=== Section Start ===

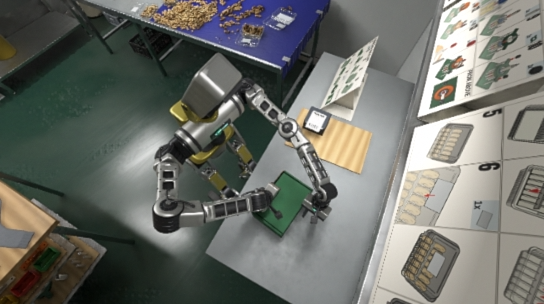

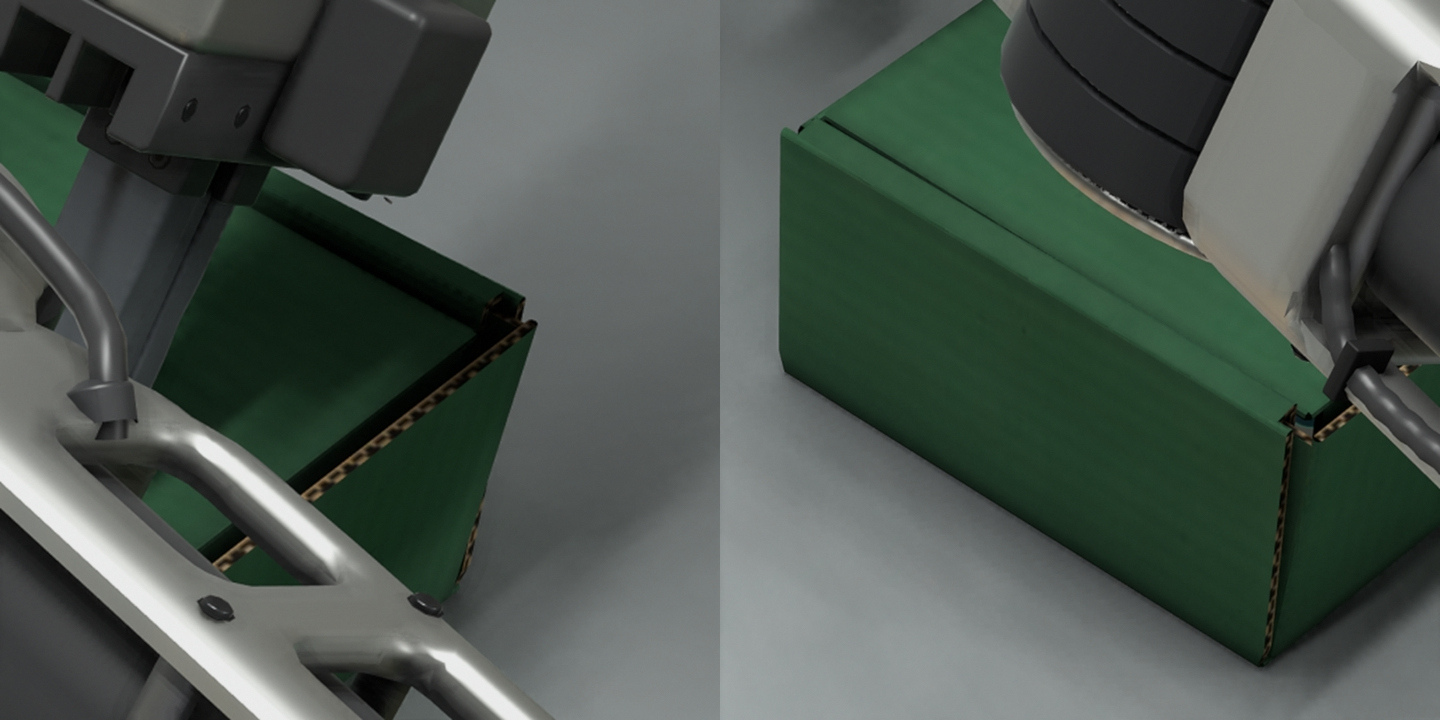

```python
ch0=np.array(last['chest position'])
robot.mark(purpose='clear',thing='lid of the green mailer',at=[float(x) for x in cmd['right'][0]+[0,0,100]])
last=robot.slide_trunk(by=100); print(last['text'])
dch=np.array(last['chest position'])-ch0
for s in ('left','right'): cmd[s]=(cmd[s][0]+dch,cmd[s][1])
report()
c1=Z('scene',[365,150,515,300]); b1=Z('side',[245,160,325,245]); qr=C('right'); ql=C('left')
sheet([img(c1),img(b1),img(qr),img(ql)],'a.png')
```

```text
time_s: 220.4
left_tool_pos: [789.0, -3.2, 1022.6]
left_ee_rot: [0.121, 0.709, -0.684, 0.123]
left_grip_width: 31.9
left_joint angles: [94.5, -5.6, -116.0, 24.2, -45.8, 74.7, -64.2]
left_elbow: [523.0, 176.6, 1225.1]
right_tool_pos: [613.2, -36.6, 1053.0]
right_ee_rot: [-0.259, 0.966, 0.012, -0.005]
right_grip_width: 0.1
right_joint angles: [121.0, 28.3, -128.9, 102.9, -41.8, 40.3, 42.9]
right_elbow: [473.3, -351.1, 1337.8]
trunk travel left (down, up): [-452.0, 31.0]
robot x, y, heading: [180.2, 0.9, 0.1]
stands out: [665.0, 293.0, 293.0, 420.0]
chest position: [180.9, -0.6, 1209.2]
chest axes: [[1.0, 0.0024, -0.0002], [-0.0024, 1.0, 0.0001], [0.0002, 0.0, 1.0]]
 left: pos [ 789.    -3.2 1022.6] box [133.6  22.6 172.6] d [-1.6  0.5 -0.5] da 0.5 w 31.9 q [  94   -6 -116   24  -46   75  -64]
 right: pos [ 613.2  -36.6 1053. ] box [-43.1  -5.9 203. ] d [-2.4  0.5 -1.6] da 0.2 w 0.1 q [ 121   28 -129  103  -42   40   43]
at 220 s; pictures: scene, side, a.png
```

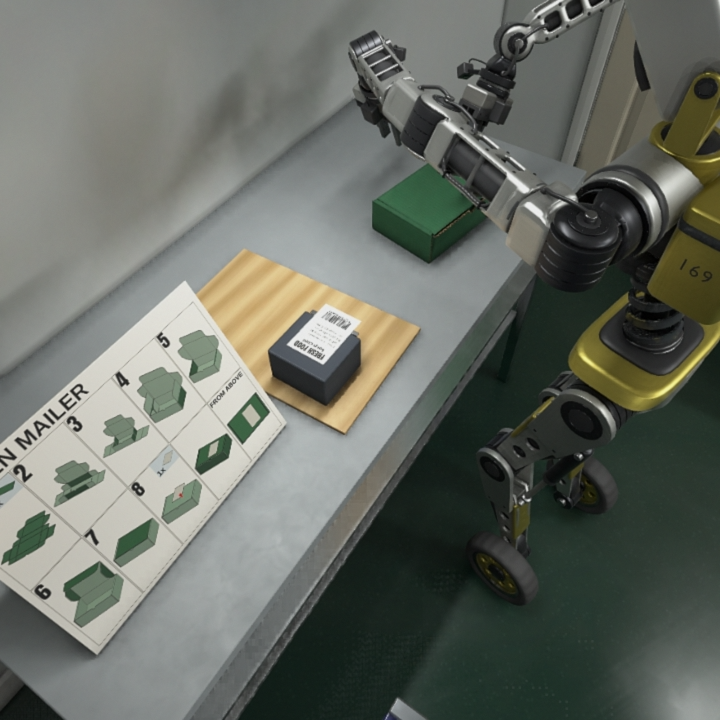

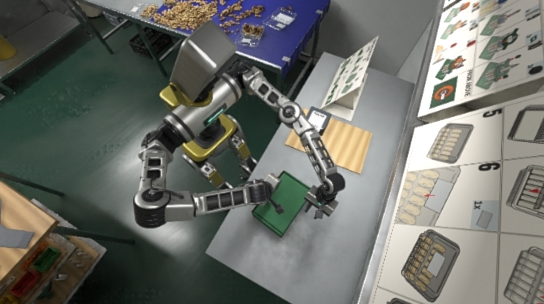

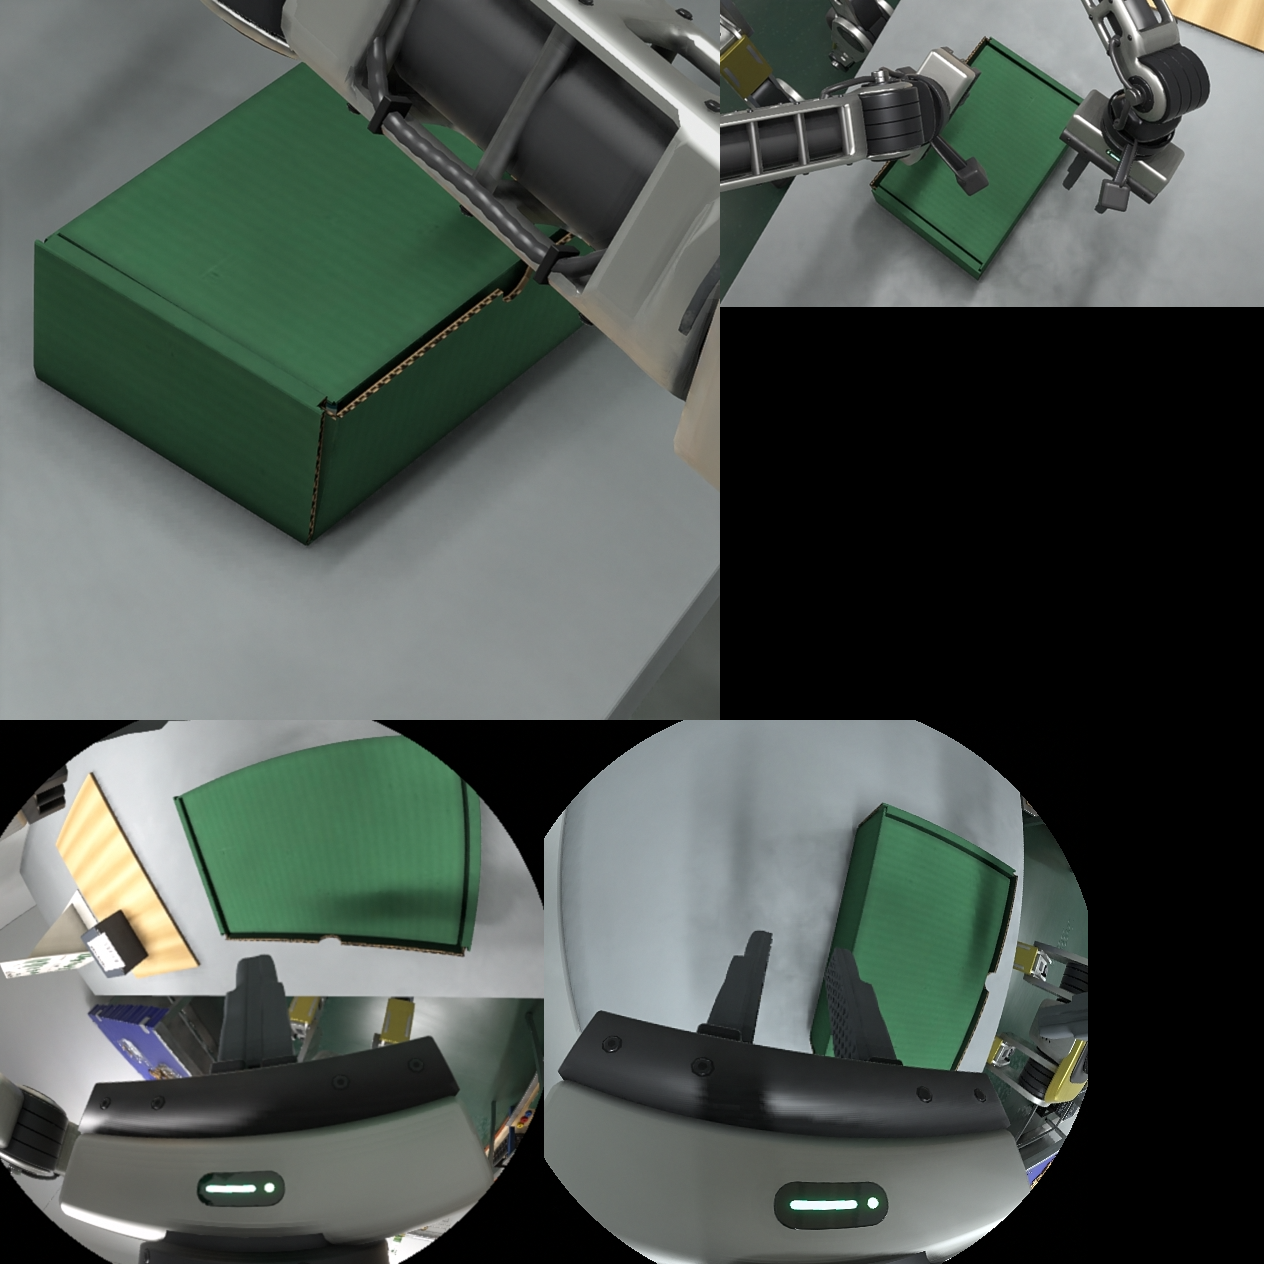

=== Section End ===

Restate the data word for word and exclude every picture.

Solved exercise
```python
ch0=np.array(last['chest position'])
robot.mark(purpose='clear',thing='lid of the green mailer',at=[float(x) for x in cmd['right'][0]+[0,0,100]])
last=robot.slide_trunk(by=100); print(last['text'])
dch=np.array(last['chest position'])-ch0
for s in ('left','right'): cmd[s]=(cmd[s][0]+dch,cmd[s][1])
report()
c1=Z('scene',[365,150,515,300]); b1=Z('side',[245,160,325,245]); qr=C('right'); ql=C('left')
sheet([img(c1),img(b1),img(qr),img(ql)],'a.png')
```

```text
time_s: 220.4
left_tool_pos: [789.0, -3.2, 1022.6]
left_ee_rot: [0.121, 0.709, -0.684, 0.123]
left_grip_width: 31.9
left_joint angles: [94.5, -5.6, -116.0, 24.2, -45.8, 74.7, -64.2]
left_elbow: [523.0, 176.6, 1225.1]
right_tool_pos: [613.2, -36.6, 1053.0]
right_ee_rot: [-0.259, 0.966, 0.012, -0.005]
right_grip_width: 0.1
right_joint angles: [121.0, 28.3, -128.9, 102.9, -41.8, 40.3, 42.9]
right_elbow: [473.3, -351.1, 1337.8]
trunk travel left (down, up): [-452.0, 31.0]
robot x, y, heading: [180.2, 0.9, 0.1]
stands out: [665.0, 293.0, 293.0, 420.0]
chest position: [180.9, -0.6, 1209.2]
chest axes: [[1.0, 0.0024, -0.0002], [-0.0024, 1.0, 0.0001], [0.0002, 0.0, 1.0]]
 left: pos [ 789.    -3.2 1022.6] box [133.6  22.6 172.6] d [-1.6  0.5 -0.5] da 0.5 w 31.9 q [  94   -6 -116   24  -46   75  -64]
 right: pos [ 613.2  -36.6 1053. ] box [-43.1  -5.9 203. ] d [-2.4  0.5 -1.6] da 0.2 w 0.1 q [ 121   28 -129  103  -42   40   43]
at 220 s; pictures: scene, side, a.png
```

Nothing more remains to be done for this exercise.